When SmithKlineBeecham (now www.gsk.com) introduced its anti-depressant Paxil in 1992, the United States Food and Drug Administration www.fda.gov classified it as a drug with no known links to increased birth defects. The FDA did so, based upon the representations of the manufacturer. However, a recent court trial for a baby damaged by Paxil showed that Glaxo learned long ago that a link existed. Glaxo was not forthcoming with that information but the court battle brought it to light.

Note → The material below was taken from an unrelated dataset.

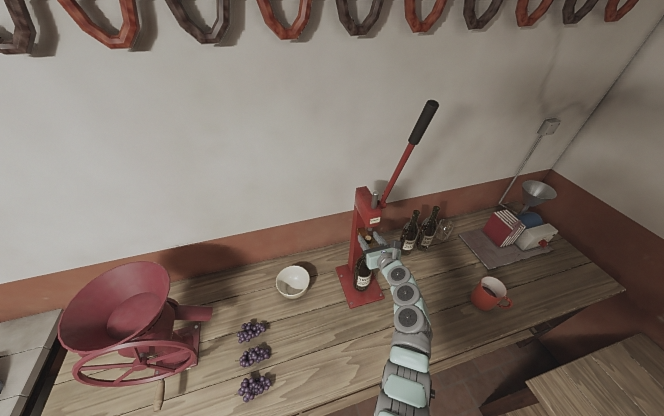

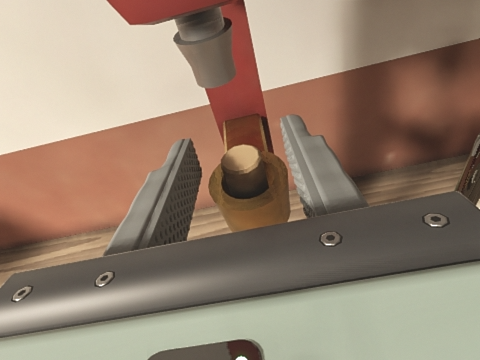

Based upon that evidence, the jury ordered Glaxo to pay $2.5 million for a baby who was born with serious heart defects after his mother took Paxil during her pregnancy. The evidence showed what Glaxo knew and when it knew it.
Glaxo started getting reports of adverse events from patients and healthcare providers in the late 1990s. Although these reports should have alarmed Glaxo, it did not issue warnings. Finally the FDA required it to change its warning in 2005, based upon adverse events reports.
The warnings require that Glaxo notify patients and health care providers that Paxil may be associated with birth defects. Mothers who took it during pregnancy and whose children were born with heart malformations and other problems may now know why that happened.
There are about 600 cases like the recent trial. Now that the evidence is in the public record, we hope that these cases will result in justice all across America for mothers who took Paxil and whose babies were born with heart problems and other defects.